I listened in silence to the lyrics. Each note sung held me captive. I was still so easily reminded of what no longer was, and, perhaps never was. I was left a prisoner to my undying dreams and hope. Unable to move, I surrendered to the sweet melody, as waves of emotion consumed me. Almost overwhelmed with desire and conflicted with the harshness of reality, I let my mind and heart replay the heartache I walked away from. Lost in my bittersweet memories, images slowly flashed before me. Images of a time not to long ago that once gave me hope. Moments of time spent in another world. Leaving me now wondering why I was still brought so easily back to yesterday.
I wanted to change what I now felt had wronged me. I wanted to forget the pain I was in many ways growing accustom to. Mostly, I wanted to move on. Move past the hurt and the sorrow that these feelings I once felt, had brought into my world. I did not want the past back but, I wanted the hopes and dreams I had dared to believe in to lead me, again, fearlessly on a new journey.

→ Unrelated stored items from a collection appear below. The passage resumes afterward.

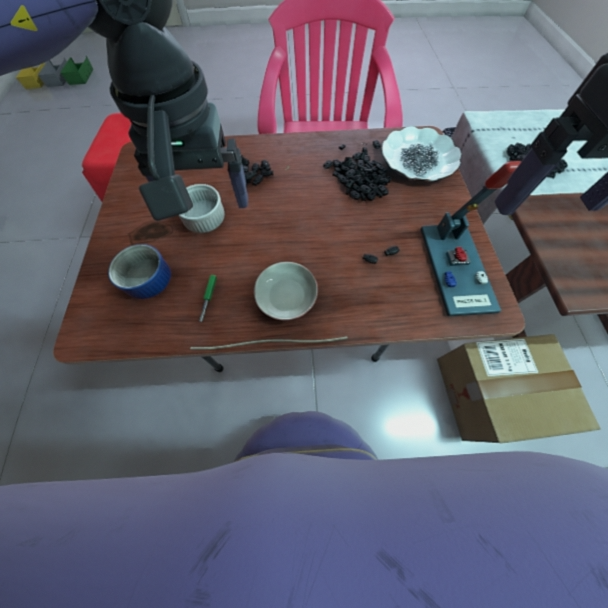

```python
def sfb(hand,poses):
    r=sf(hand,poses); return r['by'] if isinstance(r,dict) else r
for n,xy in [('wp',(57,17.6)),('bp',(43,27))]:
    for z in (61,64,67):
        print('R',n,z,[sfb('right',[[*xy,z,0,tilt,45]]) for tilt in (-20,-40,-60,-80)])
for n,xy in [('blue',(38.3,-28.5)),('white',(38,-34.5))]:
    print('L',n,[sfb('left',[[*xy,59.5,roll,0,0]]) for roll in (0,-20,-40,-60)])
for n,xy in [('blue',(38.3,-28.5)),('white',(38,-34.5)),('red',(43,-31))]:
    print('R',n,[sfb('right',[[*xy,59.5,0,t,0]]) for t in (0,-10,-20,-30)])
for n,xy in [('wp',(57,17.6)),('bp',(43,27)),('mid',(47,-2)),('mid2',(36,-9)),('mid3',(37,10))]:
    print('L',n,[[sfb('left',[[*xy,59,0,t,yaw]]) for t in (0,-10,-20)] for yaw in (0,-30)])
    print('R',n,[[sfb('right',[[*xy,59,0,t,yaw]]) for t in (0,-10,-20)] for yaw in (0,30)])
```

I listened to the only song that could remind me of so much. The only words that helped me understand why I walked away, from my past. In my mind I knew what I did was right.- Right for me. But still, something inside left me hurting. Left me feeling betrayed by my own emotions. There was nothing left for me to say or do. I needed to be true to myself, but the reality of it all meant, I had walked this journey alone. From the beginning, my desire was all I ever had. Now, here I was listening to the lyrics of a song that summed up everything I had ever meant to say and the emptiness I heard back. " Say something I'm giving up on you."